First is that such a staff must not lure fund directors into micromanagement from their oversight role. Second, as mentioned above, is that there is already support in place for nearly all boards. The CCO typically monitors compliance with rules and regulations—including the code of ethics, conflicts of interest, and many other activities embedded in the CCO annual plan and subsequent report. The management company typically provides extensive information about investment performance, fees and expenses, customer service measures, investment capability and capacity, profitability of the funds to the advisor, and market achievements, as well logistical support for the board. And the legal team ensures the funds and the board are operating within the 1940 Act and other regulations.

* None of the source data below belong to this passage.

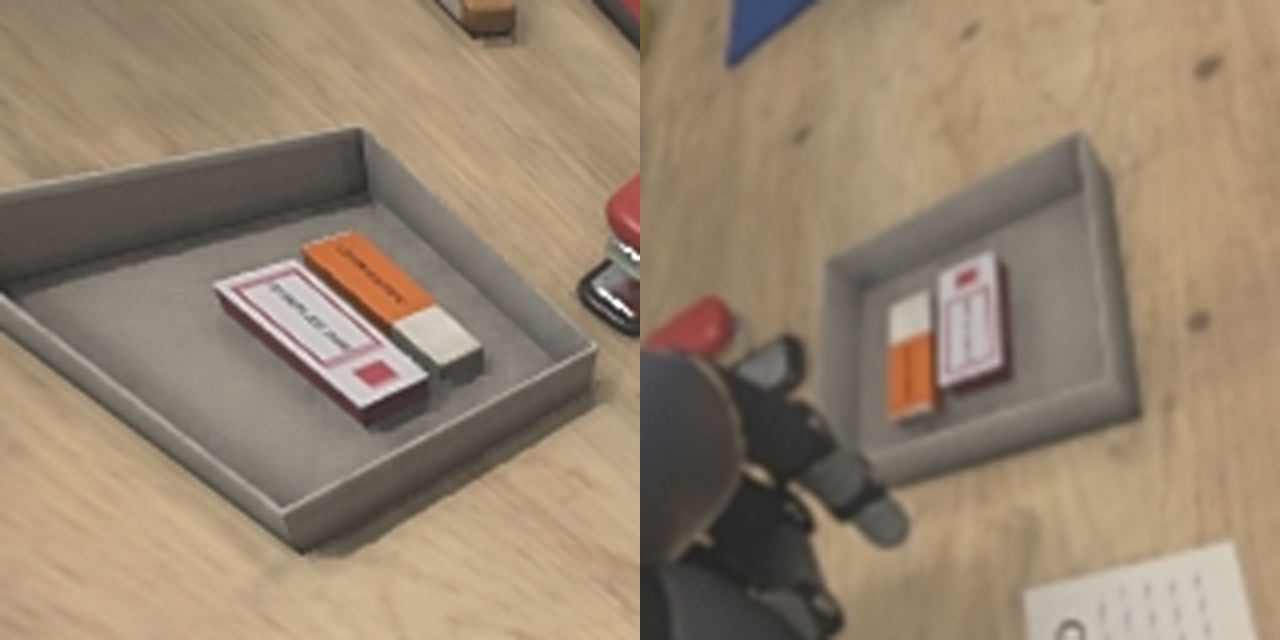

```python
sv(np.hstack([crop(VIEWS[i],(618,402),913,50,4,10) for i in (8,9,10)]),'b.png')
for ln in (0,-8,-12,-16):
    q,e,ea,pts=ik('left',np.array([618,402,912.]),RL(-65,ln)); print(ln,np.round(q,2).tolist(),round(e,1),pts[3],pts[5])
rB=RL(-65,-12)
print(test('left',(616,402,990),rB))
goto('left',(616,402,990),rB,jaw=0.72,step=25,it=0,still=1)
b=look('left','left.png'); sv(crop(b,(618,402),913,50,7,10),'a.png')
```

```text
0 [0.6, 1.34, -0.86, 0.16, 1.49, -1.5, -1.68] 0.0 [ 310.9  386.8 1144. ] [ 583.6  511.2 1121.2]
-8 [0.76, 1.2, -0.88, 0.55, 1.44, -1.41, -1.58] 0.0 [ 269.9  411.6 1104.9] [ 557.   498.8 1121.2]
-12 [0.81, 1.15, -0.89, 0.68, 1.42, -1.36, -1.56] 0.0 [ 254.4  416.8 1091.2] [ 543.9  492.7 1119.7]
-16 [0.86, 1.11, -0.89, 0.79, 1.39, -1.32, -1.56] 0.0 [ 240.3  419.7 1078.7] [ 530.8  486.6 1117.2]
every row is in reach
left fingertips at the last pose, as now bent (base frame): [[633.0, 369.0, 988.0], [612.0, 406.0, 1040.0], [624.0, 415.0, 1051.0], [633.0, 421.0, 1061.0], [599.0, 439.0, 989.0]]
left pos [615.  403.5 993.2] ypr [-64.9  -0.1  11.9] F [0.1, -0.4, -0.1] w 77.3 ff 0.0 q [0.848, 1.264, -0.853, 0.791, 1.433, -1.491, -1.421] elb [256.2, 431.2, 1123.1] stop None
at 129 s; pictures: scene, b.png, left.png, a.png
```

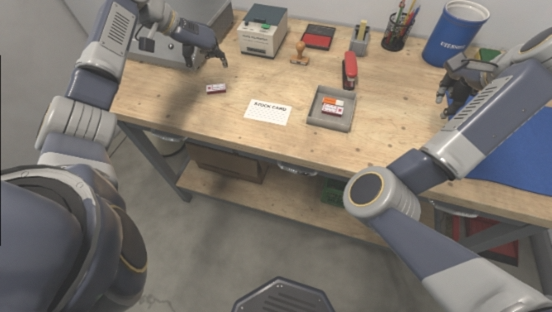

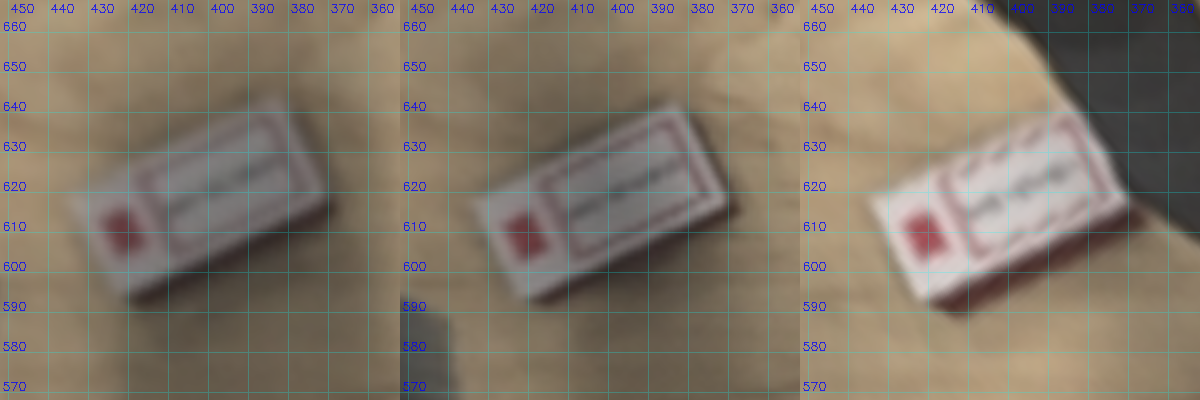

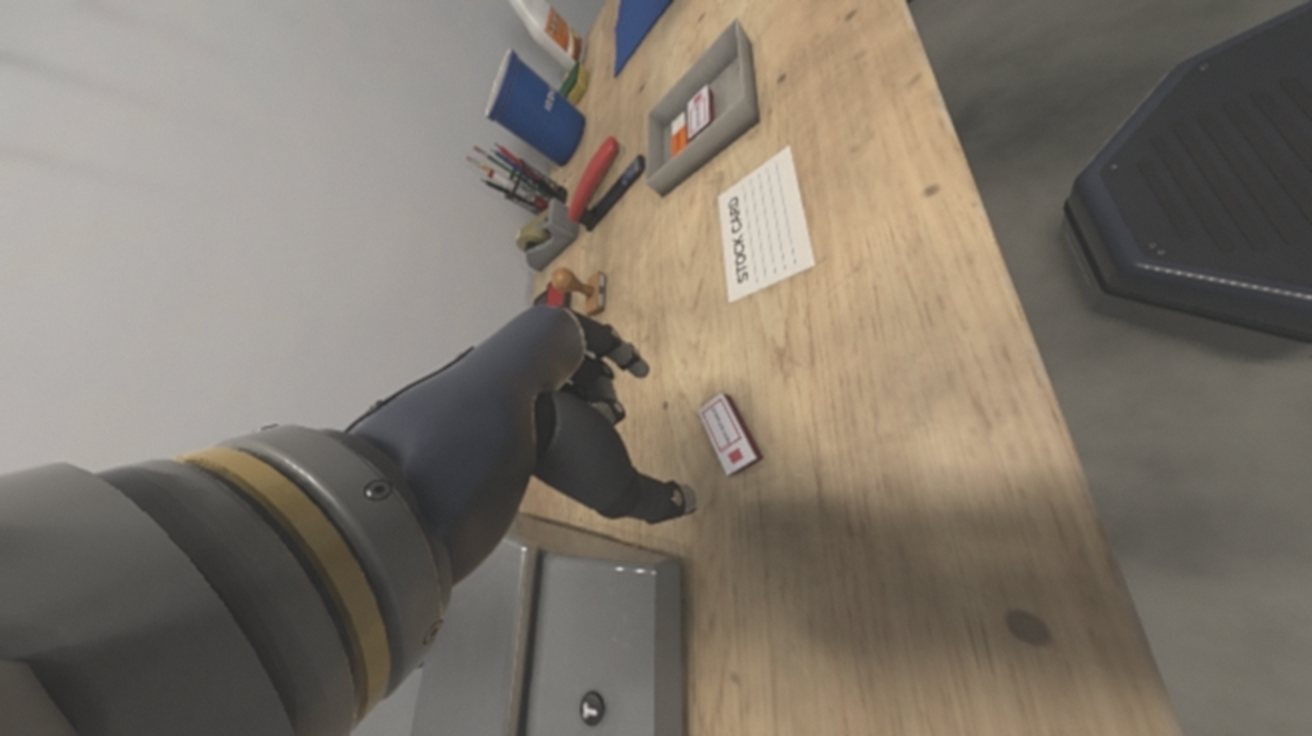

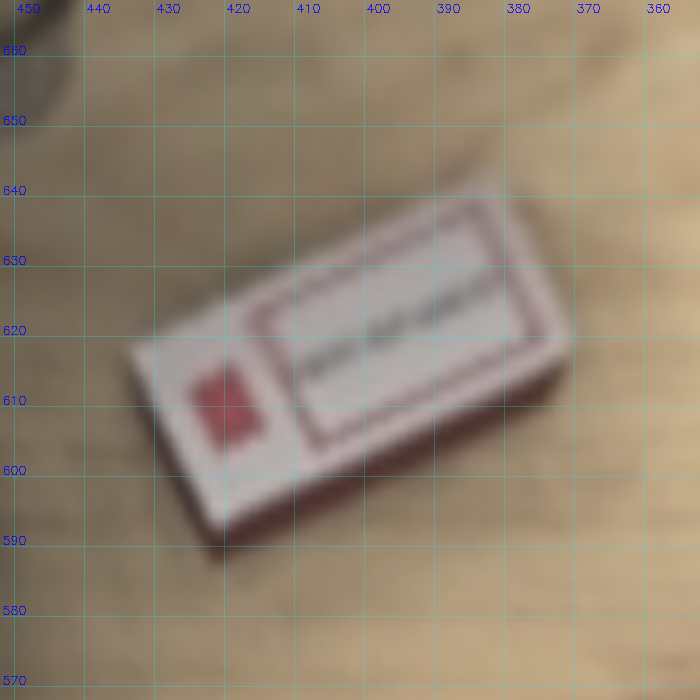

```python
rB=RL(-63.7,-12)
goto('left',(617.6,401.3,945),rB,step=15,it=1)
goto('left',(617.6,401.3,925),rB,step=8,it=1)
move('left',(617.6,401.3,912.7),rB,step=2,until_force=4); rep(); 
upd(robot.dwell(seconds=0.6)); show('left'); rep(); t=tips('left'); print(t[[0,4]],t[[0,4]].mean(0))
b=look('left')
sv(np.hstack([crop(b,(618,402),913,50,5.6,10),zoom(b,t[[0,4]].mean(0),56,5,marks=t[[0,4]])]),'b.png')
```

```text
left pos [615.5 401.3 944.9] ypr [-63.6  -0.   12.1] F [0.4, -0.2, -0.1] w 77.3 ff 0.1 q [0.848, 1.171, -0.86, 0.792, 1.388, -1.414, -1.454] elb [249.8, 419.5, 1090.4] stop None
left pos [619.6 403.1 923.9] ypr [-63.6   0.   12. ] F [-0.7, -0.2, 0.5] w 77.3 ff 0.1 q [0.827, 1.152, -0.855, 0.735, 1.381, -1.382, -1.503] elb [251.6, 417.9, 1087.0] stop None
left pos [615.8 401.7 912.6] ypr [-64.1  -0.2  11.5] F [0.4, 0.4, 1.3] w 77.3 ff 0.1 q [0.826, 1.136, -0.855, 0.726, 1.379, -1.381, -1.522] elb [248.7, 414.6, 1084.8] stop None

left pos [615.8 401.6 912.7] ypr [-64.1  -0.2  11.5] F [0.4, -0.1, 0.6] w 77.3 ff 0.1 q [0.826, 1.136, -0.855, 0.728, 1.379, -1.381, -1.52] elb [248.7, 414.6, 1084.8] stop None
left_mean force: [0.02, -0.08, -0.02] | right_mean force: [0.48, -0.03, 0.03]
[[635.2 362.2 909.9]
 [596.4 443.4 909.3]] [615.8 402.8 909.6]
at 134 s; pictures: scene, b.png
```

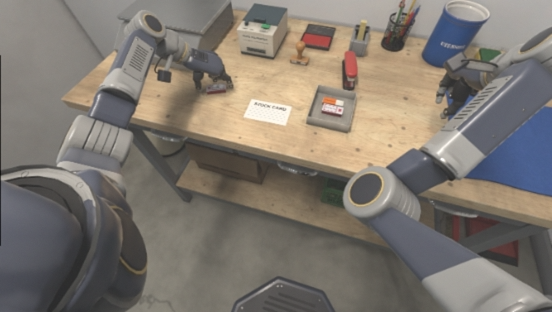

The third caveat is that a board staff may inadvertently usurp the oversight responsibilities of fund board committees. Finally, a board staff may start to complete some of the tasks traditionally handled by management; this could be an issue as the fiduciary responsibility, and liability, may shift from fund management to the board itself. 


A List of Tasks

The responsibilities of a staff to a fund board may include some or all the following tasks:


  • Assistance with contract renewal, particularly the selection of a peer group for each fund in the complex and the metrics to measure the nature and quality of service, comparative fees and expenses to a peer group, an assessment of the cost of providing service, comparison of fees and expenses to other products offered by the management company, and an assessment of reasonable profitability and shared economies of scale.
  • Administrative functions such as document preparation and timely presentation in electronic format, onboarding of new directors, recommendations for new director criteria, as well as logistical arrangements for the board. Travel, scheduling, accommodation, and computer assistance is an involved and time-consuming task.
  • Supplemental assistance with investment analysis, such as performance attribution, economic analysis of new, merged or closed funds, review of consistency with fund prospectus objectives and investment strategy, assessment of best execution, suitability of soft dollar usage for research, assessment of portfolio managers or monitoring of closet indexing, and review of liquidity and derivatives exposure.
  • Coordination with specialist consultant relationships, management company business divisions, privacy, anti-money-laundering, business continuity planning staff, cybersecurity, and internal audit reviews; sometimes also a review of D&O insurance.
  • Supplementary assistance with risk management, particularly investment, operational, regulatory, and liquidity, counterparty, and derivative risks.


Many of these tasks may already be accomplished by the CCO, the general counsel's office, management company business divisions, independent counsel, and/or specialized consultants. But the more complicated the product, fee, investment, and distribution strategy of the complex, the more likely there is a need for an independent staff. This may also be the case after an acquisition of formerly independent advisers or where fund boards have merged.


A dedicated staff to the fund board is an interesting concept, especially as the fund industry consolidates into mega-complexes, and one that warrants consideration and review. Undoubtedly, many fund groups are already well served by their current support system. In every case, it may be a good idea for fund boards to make a list of the tasks that need to be performed and define who has responsibility for each.

Meyrick Payne (pictured above, left) heads Management Practice Inc.'s mutual fund practice. For 35 years, he has consulted to mutual fund boards on contract renewal and sensitive issues and has served as an expert witness on their behalf. Frank Tarantino (pictured above, right) is the former independent senior officer for MFS Funds. He advised the funds' board with respect to oversight of statutory, regulatory, and fiduciary compliance and the annual renewal of the funds' investment advisory contracts and Rule 12b-1 plans.